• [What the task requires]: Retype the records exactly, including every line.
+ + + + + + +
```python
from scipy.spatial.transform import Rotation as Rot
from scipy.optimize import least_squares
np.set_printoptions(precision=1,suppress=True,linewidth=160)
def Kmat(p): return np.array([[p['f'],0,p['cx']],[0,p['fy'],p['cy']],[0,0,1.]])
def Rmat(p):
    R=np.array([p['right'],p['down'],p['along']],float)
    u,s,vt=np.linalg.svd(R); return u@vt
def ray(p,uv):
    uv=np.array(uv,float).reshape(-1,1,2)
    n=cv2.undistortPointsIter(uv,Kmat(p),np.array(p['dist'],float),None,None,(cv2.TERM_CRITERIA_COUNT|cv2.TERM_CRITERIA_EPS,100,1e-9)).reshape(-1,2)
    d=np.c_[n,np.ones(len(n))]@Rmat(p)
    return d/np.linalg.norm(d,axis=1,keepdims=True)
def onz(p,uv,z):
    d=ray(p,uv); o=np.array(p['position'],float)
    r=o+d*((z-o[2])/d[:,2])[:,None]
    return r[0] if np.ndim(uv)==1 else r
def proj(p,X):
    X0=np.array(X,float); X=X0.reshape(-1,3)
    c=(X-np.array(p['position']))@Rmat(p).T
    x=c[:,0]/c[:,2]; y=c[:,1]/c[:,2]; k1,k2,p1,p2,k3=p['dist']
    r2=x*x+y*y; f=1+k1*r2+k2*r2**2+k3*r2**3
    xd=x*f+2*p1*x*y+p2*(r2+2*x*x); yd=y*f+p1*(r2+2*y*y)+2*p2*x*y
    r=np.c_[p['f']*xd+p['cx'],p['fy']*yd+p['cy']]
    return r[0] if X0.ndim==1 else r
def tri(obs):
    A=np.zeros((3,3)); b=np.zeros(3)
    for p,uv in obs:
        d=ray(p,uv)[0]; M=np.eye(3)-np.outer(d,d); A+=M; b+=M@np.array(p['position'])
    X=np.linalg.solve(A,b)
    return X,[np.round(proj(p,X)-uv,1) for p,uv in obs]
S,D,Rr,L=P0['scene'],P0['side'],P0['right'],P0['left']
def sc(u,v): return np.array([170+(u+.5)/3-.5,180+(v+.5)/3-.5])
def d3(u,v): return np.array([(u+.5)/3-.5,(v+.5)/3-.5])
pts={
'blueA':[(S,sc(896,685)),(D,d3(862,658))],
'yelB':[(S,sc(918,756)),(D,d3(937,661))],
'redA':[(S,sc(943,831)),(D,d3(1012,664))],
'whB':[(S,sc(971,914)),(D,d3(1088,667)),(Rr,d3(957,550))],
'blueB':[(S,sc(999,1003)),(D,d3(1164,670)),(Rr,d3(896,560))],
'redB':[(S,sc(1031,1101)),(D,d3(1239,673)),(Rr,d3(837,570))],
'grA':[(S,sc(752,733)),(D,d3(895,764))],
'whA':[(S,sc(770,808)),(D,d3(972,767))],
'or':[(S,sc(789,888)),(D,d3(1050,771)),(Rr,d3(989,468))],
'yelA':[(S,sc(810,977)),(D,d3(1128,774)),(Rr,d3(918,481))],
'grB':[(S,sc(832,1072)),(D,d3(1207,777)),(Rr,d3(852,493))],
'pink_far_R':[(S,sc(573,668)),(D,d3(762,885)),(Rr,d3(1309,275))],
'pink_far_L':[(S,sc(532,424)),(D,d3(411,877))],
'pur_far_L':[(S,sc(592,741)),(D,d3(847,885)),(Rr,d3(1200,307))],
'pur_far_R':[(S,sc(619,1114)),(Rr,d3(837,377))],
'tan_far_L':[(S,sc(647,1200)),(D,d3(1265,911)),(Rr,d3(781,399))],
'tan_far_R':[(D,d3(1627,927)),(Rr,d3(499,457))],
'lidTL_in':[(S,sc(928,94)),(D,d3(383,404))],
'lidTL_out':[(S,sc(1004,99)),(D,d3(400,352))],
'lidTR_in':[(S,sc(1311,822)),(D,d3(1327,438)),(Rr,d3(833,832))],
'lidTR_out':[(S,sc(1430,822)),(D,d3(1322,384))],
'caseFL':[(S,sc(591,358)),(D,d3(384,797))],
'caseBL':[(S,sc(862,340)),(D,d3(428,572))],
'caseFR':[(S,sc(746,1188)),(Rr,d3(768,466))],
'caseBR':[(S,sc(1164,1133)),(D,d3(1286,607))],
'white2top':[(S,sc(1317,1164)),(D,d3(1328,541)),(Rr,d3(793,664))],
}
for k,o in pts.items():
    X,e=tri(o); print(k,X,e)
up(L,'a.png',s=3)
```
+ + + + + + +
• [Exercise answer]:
```python
from scipy.spatial.transform import Rotation as Rot
from scipy.optimize import least_squares
np.set_printoptions(precision=1,suppress=True,linewidth=160)
def Kmat(p): return np.array([[p['f'],0,p['cx']],[0,p['fy'],p['cy']],[0,0,1.]])
def Rmat(p):
    R=np.array([p['right'],p['down'],p['along']],float)
    u,s,vt=np.linalg.svd(R); return u@vt
def ray(p,uv):
    uv=np.array(uv,float).reshape(-1,1,2)
    n=cv2.undistortPointsIter(uv,Kmat(p),np.array(p['dist'],float),None,None,(cv2.TERM_CRITERIA_COUNT|cv2.TERM_CRITERIA_EPS,100,1e-9)).reshape(-1,2)
    d=np.c_[n,np.ones(len(n))]@Rmat(p)
    return d/np.linalg.norm(d,axis=1,keepdims=True)
def onz(p,uv,z):
    d=ray(p,uv); o=np.array(p['position'],float)
    r=o+d*((z-o[2])/d[:,2])[:,None]
    return r[0] if np.ndim(uv)==1 else r
def proj(p,X):
    X0=np.array(X,float); X=X0.reshape(-1,3)
    c=(X-np.array(p['position']))@Rmat(p).T
    x=c[:,0]/c[:,2]; y=c[:,1]/c[:,2]; k1,k2,p1,p2,k3=p['dist']
    r2=x*x+y*y; f=1+k1*r2+k2*r2**2+k3*r2**3
    xd=x*f+2*p1*x*y+p2*(r2+2*x*x); yd=y*f+p1*(r2+2*y*y)+2*p2*x*y
    r=np.c_[p['f']*xd+p['cx'],p['fy']*yd+p['cy']]
    return r[0] if X0.ndim==1 else r
def tri(obs):
    A=np.zeros((3,3)); b=np.zeros(3)
    for p,uv in obs:
        d=ray(p,uv)[0]; M=np.eye(3)-np.outer(d,d); A+=M; b+=M@np.array(p['position'])
    X=np.linalg.solve(A,b)
    return X,[np.round(proj(p,X)-uv,1) for p,uv in obs]
S,D,Rr,L=P0['scene'],P0['side'],P0['right'],P0['left']
def sc(u,v): return np.array([170+(u+.5)/3-.5,180+(v+.5)/3-.5])
def d3(u,v): return np.array([(u+.5)/3-.5,(v+.5)/3-.5])
pts={
'blueA':[(S,sc(896,685)),(D,d3(862,658))],
'yelB':[(S,sc(918,756)),(D,d3(937,661))],
'redA':[(S,sc(943,831)),(D,d3(1012,664))],
'whB':[(S,sc(971,914)),(D,d3(1088,667)),(Rr,d3(957,550))],
'blueB':[(S,sc(999,1003)),(D,d3(1164,670)),(Rr,d3(896,560))],
'redB':[(S,sc(1031,1101)),(D,d3(1239,673)),(Rr,d3(837,570))],
'grA':[(S,sc(752,733)),(D,d3(895,764))],
'whA':[(S,sc(770,808)),(D,d3(972,767))],
'or':[(S,sc(789,888)),(D,d3(1050,771)),(Rr,d3(989,468))],
'yelA':[(S,sc(810,977)),(D,d3(1128,774)),(Rr,d3(918,481))],
'grB':[(S,sc(832,1072)),(D,d3(1207,777)),(Rr,d3(852,493))],
'pink_far_R':[(S,sc(573,668)),(D,d3(762,885)),(Rr,d3(1309,275))],
'pink_far_L':[(S,sc(532,424)),(D,d3(411,877))],
'pur_far_L':[(S,sc(592,741)),(D,d3(847,885)),(Rr,d3(1200,307))],
'pur_far_R':[(S,sc(619,1114)),(Rr,d3(837,377))],
'tan_far_L':[(S,sc(647,1200)),(D,d3(1265,911)),(Rr,d3(781,399))],
'tan_far_R':[(D,d3(1627,927)),(Rr,d3(499,457))],
'lidTL_in':[(S,sc(928,94)),(D,d3(383,404))],
'lidTL_out':[(S,sc(1004,99)),(D,d3(400,352))],
'lidTR_in':[(S,sc(1311,822)),(D,d3(1327,438)),(Rr,d3(833,832))],
'lidTR_out':[(S,sc(1430,822)),(D,d3(1322,384))],
'caseFL':[(S,sc(591,358)),(D,d3(384,797))],
'caseBL':[(S,sc(862,340)),(D,d3(428,572))],
'caseFR':[(S,sc(746,1188)),(Rr,d3(768,466))],
'caseBR':[(S,sc(1164,1133)),(D,d3(1286,607))],
'white2top':[(S,sc(1317,1164)),(D,d3(1328,541)),(Rr,d3(793,664))],
}
for k,o in pts.items():
    X,e=tri(o); print(k,X,e)
up(L,'a.png',s=3)
```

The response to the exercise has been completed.